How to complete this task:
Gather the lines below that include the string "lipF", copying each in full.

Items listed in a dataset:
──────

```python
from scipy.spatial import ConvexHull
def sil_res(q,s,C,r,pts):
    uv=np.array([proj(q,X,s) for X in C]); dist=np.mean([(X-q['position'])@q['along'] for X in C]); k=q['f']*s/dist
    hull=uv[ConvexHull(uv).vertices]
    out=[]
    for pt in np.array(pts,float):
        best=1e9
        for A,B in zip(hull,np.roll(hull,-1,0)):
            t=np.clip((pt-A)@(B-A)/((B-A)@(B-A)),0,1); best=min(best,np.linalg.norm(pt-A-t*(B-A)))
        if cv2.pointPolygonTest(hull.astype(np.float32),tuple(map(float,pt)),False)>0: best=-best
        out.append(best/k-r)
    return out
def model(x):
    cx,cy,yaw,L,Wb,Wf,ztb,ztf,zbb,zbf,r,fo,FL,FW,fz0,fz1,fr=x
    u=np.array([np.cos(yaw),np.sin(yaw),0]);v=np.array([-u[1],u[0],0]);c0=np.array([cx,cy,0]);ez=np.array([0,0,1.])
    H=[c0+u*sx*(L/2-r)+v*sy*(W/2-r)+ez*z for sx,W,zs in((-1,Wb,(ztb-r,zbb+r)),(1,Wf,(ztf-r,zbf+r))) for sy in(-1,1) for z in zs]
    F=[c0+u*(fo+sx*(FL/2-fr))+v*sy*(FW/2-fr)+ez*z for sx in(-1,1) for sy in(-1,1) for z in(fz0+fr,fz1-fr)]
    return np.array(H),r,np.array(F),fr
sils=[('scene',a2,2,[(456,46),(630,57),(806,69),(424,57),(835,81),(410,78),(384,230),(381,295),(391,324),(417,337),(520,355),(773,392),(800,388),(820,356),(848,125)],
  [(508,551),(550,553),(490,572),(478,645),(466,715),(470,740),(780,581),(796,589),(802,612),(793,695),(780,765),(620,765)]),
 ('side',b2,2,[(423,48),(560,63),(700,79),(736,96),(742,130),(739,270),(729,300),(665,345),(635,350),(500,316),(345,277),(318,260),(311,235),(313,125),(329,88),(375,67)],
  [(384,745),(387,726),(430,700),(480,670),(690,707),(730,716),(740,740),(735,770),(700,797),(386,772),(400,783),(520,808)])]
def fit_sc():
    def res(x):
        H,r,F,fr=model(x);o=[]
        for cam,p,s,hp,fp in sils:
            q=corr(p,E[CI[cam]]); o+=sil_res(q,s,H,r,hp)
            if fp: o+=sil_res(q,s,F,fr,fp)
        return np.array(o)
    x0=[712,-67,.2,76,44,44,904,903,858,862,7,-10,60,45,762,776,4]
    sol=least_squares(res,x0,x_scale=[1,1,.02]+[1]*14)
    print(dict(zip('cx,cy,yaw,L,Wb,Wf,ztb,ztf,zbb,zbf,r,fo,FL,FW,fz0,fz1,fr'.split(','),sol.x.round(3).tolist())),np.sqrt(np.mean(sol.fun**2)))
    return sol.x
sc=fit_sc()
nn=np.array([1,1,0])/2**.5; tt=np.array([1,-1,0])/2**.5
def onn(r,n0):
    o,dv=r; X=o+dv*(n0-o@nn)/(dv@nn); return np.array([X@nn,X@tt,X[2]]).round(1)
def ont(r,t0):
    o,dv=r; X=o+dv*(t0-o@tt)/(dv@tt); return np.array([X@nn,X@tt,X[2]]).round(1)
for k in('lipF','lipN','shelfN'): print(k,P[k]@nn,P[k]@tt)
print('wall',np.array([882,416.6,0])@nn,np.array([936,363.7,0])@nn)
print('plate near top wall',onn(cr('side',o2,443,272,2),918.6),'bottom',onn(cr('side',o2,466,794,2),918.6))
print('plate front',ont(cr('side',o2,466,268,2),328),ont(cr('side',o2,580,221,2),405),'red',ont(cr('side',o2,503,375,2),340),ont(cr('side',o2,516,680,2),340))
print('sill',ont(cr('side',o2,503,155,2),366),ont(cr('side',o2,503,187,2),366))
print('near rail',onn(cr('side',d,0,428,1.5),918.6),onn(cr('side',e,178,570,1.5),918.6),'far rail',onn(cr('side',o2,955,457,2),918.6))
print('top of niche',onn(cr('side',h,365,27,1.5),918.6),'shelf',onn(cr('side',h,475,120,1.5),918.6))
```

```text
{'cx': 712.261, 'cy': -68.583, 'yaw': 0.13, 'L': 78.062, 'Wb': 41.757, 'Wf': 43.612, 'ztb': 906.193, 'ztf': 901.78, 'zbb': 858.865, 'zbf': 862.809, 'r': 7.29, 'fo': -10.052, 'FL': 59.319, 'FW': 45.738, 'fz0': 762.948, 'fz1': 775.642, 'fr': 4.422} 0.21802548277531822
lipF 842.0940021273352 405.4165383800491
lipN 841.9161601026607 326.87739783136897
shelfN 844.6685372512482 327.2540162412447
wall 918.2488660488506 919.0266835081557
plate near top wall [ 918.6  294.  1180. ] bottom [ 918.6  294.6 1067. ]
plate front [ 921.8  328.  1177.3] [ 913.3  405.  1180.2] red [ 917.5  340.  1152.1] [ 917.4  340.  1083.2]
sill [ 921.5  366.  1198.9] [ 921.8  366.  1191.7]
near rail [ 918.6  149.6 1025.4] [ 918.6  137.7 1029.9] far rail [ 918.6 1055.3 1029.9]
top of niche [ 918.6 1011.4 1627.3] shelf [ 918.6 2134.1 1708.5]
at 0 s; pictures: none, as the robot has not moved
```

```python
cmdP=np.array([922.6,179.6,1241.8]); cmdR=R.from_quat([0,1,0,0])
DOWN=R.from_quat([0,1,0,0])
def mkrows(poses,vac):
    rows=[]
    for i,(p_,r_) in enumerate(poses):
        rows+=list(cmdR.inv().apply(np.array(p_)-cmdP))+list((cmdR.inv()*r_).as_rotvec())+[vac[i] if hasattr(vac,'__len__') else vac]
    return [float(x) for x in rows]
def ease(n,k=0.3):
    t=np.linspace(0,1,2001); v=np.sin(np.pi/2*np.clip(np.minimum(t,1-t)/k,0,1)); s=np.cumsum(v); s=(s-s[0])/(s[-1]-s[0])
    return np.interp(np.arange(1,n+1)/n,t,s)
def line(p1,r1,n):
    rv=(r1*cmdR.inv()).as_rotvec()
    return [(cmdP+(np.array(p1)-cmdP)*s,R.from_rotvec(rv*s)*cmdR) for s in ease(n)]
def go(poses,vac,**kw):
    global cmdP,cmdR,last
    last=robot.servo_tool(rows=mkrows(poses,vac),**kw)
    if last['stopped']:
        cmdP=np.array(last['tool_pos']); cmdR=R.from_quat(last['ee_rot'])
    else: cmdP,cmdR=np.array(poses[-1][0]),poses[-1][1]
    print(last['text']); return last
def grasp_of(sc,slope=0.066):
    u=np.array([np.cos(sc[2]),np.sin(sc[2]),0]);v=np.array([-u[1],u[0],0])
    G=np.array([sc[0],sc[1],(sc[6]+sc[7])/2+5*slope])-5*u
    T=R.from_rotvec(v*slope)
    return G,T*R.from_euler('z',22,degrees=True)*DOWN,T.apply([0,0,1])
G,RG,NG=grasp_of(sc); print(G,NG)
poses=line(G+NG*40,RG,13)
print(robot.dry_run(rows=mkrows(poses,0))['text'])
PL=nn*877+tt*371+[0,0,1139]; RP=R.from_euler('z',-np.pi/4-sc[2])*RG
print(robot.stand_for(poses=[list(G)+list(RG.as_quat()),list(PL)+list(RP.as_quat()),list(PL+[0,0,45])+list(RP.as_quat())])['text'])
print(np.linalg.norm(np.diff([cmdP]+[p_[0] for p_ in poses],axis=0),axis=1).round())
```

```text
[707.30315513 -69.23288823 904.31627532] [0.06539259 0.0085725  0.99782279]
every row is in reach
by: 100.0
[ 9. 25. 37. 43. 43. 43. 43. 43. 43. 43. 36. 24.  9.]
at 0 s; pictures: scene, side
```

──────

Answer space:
for k in('lipF','lipN','shelfN'): print(k,P[k]@nn,P[k]@tt)
lipF 842.0940021273352 405.4165383800491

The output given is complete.